Even I knew it was a lot. These rooms, bedroom, bathroom, and a small office across the hall, had been mine since childhood. I couldn’t smell them anymore, but it wouldn’t have surprised me to hear that the layers of alpha and wool and books were underlaid by the glue I’d used to build model trains as a kid.

Or, well, the scent of perpetually sexually frustrated alpha.

It wasn’t that I had never dated, or that I couldn’t find someone to sleep with, but as my father had always said, “Don’t shit where you eat.”

If I dated one of the beautiful grandsons my patients were constantly trying to shove at me and it didn’t work out, then I wasn’t nice Doctor Grove anymore. I was Doctor Grove, the asshole who broke little Jonny’s heart. Get that reputation with even one person in a town as small as ours, and it was yours for life.

There were still people who talked about how my older brother had “ruined” Brook. I didn’t think they meant in the creepy virginity-as-a-commodity way...probably. Mostly, they seemed to think that Brook had never moved past Aspen, and so his whole life was on hold, waiting for a man who was never coming back.

I didn’t want any part of the pitying looks at Brook’s back, or the whispers about how the bad, bad alpha abandoned the sweet innocent omega. Not that Brook wasn’t sweet, but his life was his own. Aspen might have left him behind, and I’d be the first person to say my brother was an irresponsible douchebag, but Brook had made his own decisions, and he’d always seemed basically happy with them.

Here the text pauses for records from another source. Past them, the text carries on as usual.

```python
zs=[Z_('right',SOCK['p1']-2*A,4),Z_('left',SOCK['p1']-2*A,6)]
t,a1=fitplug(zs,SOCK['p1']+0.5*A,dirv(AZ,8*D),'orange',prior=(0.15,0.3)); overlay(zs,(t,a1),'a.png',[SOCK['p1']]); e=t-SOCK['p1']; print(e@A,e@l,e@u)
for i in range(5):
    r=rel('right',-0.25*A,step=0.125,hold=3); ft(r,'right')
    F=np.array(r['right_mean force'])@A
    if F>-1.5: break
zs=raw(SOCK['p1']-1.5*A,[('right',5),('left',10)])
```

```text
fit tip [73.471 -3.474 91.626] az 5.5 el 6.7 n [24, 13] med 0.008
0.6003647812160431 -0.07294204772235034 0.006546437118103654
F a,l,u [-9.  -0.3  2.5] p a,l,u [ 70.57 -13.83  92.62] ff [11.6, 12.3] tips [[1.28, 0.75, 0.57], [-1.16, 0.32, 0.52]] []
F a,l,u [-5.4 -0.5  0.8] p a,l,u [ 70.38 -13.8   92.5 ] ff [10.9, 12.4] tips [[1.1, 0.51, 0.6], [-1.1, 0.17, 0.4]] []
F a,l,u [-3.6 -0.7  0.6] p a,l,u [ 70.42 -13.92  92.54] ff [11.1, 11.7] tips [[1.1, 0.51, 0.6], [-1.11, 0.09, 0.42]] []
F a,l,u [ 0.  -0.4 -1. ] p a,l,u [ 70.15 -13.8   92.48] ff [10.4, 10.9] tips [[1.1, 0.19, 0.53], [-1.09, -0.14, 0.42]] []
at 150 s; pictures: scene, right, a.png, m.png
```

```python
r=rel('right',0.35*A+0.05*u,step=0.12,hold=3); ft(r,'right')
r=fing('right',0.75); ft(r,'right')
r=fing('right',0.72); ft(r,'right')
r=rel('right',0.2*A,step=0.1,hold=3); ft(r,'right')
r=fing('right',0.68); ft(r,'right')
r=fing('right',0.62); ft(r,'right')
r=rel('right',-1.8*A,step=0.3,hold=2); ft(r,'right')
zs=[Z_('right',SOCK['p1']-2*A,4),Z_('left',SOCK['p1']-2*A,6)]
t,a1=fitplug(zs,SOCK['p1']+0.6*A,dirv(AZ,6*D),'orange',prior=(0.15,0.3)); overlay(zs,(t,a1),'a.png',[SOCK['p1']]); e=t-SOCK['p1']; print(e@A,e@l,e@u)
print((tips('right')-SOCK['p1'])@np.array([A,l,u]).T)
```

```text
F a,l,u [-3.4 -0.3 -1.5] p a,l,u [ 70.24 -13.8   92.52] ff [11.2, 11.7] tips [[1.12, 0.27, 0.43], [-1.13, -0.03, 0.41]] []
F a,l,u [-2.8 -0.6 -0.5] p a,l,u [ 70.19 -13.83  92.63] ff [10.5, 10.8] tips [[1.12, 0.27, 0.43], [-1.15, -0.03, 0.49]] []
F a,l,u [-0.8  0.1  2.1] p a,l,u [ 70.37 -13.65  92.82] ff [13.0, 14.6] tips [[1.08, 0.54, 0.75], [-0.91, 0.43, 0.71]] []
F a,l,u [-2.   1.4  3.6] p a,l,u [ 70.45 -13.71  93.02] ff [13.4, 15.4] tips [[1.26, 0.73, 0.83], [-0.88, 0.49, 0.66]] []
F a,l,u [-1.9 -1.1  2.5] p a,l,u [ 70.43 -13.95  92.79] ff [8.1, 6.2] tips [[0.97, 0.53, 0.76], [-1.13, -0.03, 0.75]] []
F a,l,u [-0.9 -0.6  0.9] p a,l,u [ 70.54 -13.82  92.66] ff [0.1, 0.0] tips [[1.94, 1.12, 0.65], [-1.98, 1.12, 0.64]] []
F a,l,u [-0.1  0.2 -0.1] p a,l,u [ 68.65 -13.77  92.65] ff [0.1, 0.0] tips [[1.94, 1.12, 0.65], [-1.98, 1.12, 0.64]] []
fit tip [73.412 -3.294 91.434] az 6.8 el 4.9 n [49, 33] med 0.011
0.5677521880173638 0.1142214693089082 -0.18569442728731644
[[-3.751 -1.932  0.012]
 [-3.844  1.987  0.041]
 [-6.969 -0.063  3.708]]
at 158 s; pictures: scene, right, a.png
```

But he also hadn’t made any effort to move on and date anyone else.

I had simply stayed out of it, because I hadn’t wanted to date any residents of Grovetown, either.

“This room is great,” Colt said, interrupting my worries. He was scanning my bookshelves with a surprising amount of interest, considering the wave of his heat pheromones tingling at the base of my neck, drawing me in after him.

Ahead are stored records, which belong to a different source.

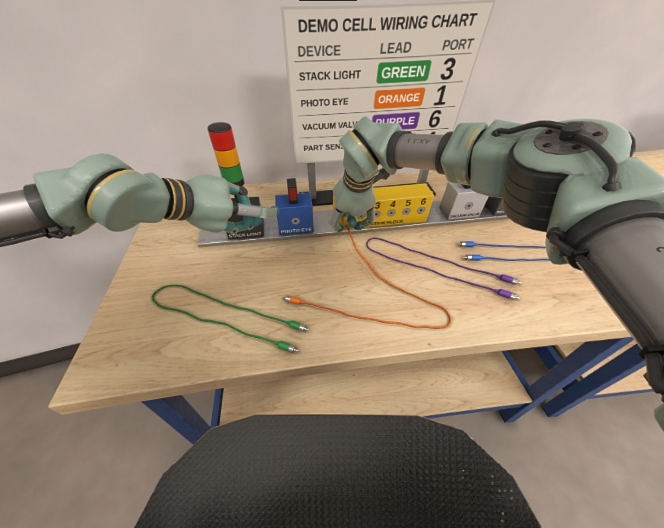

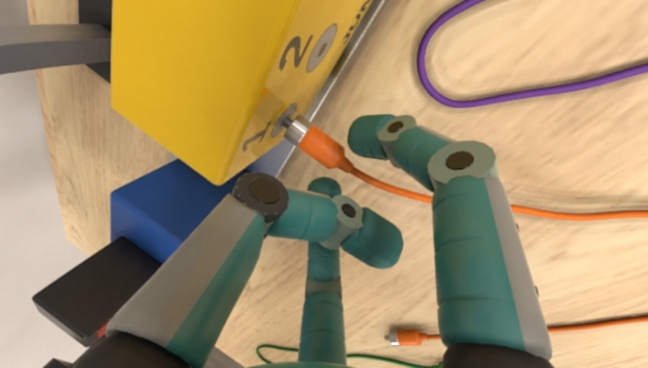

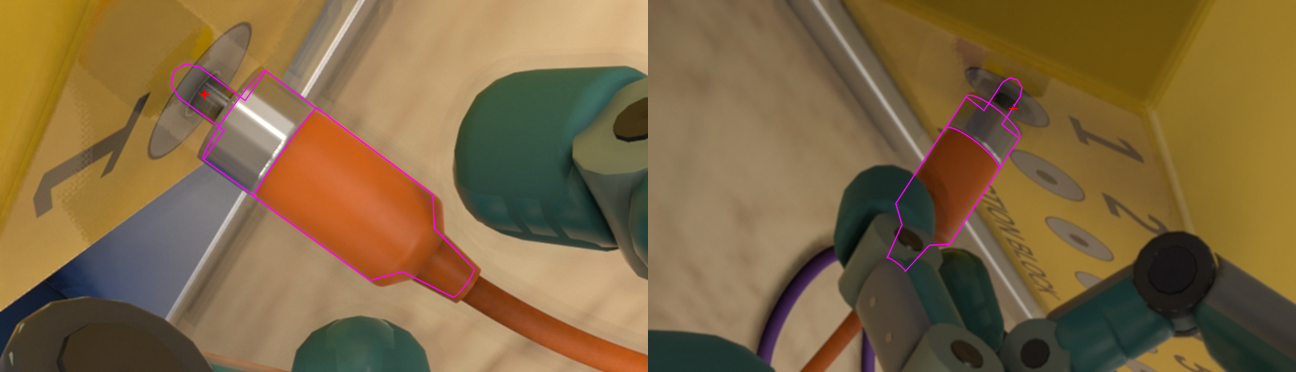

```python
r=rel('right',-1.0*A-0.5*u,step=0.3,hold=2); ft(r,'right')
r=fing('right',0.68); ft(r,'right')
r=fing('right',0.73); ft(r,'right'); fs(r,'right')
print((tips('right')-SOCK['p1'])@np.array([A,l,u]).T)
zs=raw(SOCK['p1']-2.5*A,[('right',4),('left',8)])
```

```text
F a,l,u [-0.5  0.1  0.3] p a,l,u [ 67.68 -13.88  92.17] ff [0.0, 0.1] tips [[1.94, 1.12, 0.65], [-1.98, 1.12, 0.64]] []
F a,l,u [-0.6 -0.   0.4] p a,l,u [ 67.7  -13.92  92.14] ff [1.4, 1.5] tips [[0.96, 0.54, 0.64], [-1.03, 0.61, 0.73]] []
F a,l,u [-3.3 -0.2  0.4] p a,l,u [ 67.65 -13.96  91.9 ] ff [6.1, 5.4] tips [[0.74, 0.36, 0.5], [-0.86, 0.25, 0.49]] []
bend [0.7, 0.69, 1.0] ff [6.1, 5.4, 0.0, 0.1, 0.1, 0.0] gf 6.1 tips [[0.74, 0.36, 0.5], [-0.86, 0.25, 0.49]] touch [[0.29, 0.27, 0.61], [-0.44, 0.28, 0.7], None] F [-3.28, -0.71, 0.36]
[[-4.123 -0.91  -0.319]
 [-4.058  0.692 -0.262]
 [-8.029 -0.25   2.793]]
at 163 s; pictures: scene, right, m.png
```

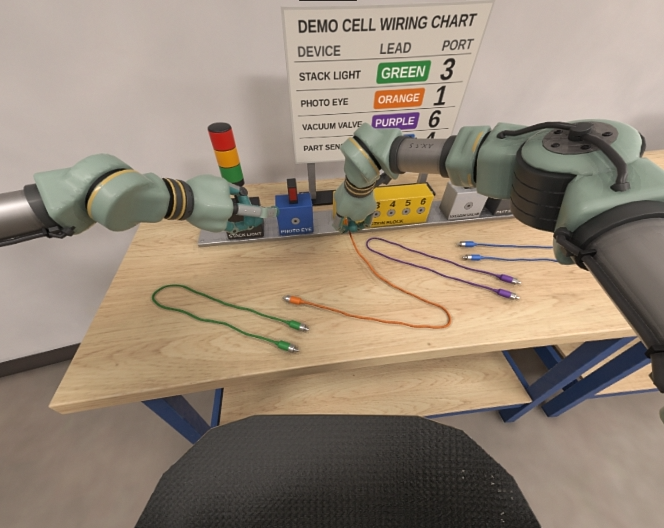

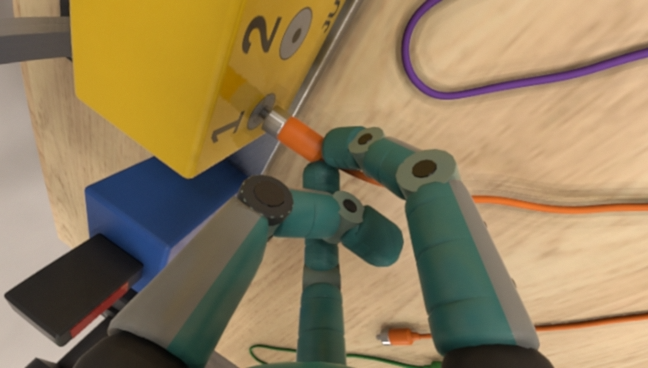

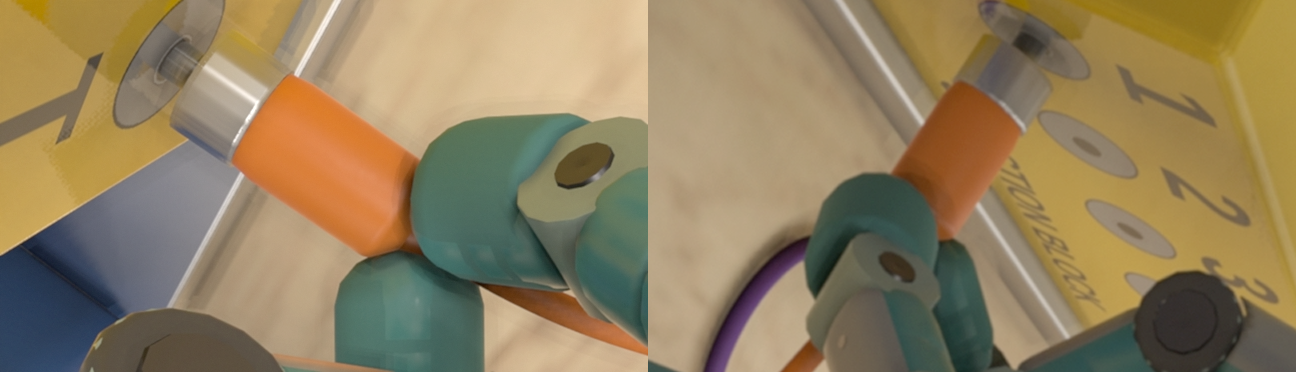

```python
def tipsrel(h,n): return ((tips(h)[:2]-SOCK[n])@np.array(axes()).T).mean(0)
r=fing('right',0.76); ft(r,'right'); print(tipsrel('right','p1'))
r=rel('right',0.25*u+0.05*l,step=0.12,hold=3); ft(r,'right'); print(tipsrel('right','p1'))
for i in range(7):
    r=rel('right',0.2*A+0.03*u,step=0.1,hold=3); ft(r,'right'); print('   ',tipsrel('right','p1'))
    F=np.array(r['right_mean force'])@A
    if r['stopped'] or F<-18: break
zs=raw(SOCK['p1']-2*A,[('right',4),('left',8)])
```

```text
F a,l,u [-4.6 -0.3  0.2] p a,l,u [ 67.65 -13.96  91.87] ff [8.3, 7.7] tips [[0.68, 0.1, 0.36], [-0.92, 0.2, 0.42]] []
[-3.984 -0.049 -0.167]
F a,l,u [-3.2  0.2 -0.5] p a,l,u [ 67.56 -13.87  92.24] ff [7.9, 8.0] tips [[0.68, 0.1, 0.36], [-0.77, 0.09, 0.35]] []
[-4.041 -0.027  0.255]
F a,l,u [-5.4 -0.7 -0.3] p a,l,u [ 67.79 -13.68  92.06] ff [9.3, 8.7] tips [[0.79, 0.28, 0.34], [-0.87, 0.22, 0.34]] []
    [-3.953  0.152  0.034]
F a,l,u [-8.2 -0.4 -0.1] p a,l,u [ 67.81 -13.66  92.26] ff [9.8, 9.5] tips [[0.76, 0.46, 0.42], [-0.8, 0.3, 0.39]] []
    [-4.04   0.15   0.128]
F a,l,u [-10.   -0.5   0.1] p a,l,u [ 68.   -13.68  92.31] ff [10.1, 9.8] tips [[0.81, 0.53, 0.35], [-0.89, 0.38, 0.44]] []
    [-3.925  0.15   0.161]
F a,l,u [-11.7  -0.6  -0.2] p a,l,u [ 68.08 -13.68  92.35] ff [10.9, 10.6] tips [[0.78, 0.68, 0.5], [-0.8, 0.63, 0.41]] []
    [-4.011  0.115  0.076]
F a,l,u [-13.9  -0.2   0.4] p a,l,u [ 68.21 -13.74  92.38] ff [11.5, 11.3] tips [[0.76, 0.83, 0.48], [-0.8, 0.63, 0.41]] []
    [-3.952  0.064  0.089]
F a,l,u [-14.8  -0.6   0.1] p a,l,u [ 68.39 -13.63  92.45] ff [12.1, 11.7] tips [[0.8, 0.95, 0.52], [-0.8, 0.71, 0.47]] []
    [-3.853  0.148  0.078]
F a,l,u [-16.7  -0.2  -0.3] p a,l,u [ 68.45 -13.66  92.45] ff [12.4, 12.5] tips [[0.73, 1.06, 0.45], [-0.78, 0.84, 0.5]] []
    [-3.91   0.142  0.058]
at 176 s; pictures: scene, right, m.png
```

“Reader?” I asked. “Those are just my favorites. We’ve got a library if there’s something specific you’d like.”

He turned and winked at me. “Just checking. Back when they had me writing pure fluff, I once wrote an article called ‘The Red Flags You Might Find on His Bookshelf.’”

I looked over at the shelf, scanning the titles and trying to imagine which among them might be seen as a red flag. I didn’t think Asimov had fallen into disrepute, and I was pretty sure Ursula K. LeGuin was practically on the docket for sainthood, but I didn’t doubt there were some questionable choices among them.

“Pretty sure I got rid of that copy of ‘How to Serve Man,’ because of the last guy who ran off screaming about cannibalism,” I said, without looking at him.

Why yes, I do use humor to cover self-consciousness, why do you ask?

He chuckled, burying his face in his hands. “I think you’re okay. Didn’t see an Ayn Rand title in the lot.”

I grimaced at the notion. “Okay, I’m not going to lie, I went through that pseudo-intellectual phase where I pretended to both read and enjoy Rand. Then I realized that no one actually cared if I preferred Octavia Butler.” I made a general hand motion toward Grovetown. “Heck, most of the people I know don’t even know who either of them are. If it’s not Nora Roberts or James Patterson, they’re not interested.”

Somewhere in the middle of my ramble, his face went from detached interest to this expression that...well hell, I could have looked into those sparkling eyes and bitten-back grin forever and been pretty happy about it.

Have I mentioned yet that Colt is stunningly beautiful?